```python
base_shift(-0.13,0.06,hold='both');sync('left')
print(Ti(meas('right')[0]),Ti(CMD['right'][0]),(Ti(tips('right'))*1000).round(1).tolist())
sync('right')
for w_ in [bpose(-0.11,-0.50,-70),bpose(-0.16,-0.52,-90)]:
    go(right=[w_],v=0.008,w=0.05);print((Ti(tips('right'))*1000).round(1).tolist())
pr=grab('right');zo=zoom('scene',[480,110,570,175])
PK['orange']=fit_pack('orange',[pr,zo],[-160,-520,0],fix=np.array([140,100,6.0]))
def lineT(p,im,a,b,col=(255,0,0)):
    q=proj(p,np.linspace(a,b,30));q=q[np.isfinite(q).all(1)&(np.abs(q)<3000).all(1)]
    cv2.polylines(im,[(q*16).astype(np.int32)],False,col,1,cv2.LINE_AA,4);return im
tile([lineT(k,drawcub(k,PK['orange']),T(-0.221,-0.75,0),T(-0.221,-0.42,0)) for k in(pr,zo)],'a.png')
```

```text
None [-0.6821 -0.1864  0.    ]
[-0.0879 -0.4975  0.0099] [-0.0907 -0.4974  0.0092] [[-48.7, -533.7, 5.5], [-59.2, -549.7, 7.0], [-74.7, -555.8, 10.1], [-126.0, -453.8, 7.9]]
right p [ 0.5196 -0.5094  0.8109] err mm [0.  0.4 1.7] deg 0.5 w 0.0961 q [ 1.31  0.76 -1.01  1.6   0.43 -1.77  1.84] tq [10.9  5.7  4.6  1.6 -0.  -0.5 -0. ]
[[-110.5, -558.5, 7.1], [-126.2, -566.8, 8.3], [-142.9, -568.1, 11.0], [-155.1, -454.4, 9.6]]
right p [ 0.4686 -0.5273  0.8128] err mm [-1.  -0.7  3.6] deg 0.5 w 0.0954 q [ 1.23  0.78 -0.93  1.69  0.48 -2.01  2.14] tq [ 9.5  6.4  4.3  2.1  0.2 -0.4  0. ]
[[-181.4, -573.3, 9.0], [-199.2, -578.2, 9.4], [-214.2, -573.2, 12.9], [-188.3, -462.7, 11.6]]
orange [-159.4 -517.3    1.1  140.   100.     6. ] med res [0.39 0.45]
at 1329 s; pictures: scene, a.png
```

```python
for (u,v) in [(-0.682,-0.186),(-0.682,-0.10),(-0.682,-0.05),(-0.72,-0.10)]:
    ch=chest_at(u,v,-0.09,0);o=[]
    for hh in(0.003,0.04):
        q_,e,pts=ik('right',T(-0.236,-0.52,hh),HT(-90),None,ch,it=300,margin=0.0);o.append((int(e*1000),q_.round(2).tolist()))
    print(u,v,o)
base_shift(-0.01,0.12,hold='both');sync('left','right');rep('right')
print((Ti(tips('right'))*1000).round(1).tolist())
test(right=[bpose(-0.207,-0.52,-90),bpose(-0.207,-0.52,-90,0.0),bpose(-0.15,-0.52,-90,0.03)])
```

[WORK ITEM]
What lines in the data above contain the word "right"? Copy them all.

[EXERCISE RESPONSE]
print(Ti(meas('right')[0]),Ti(CMD['right'][0]),(Ti(tips('right'))*1000).round(1).tolist())
sync('right')
    go(right=[w_],v=0.008,w=0.05);print((Ti(tips('right'))*1000).round(1).tolist())
pr=grab('right');zo=zoom('scene',[480,110,570,175])
right p [ 0.5196 -0.5094  0.8109] err mm [0.  0.4 1.7] deg 0.5 w 0.0961 q [ 1.31  0.76 -1.01  1.6   0.43 -1.77  1.84] tq [10.9  5.7  4.6  1.6 -0.  -0.5 -0. ]
right p [ 0.4686 -0.5273  0.8128] err mm [-1.  -0.7  3.6] deg 0.5 w 0.0954 q [ 1.23  0.78 -0.93  1.69  0.48 -2.01  2.14] tq [ 9.5  6.4  4.3  2.1  0.2 -0.4  0. ]
        q_,e,pts=ik('right',T(-0.236,-0.52,hh),HT(-90),None,ch,it=300,margin=0.0);o.append((int(e*1000),q_.round(2).tolist()))
base_shift(-0.01,0.12,hold='both');sync('left','right');rep('right')
print((Ti(tips('right'))*1000).round(1).tolist())
test(right=[bpose(-0.207,-0.52,-90),bpose(-0.207,-0.52,-90,0.0),bpose(-0.15,-0.52,-90,0.03)])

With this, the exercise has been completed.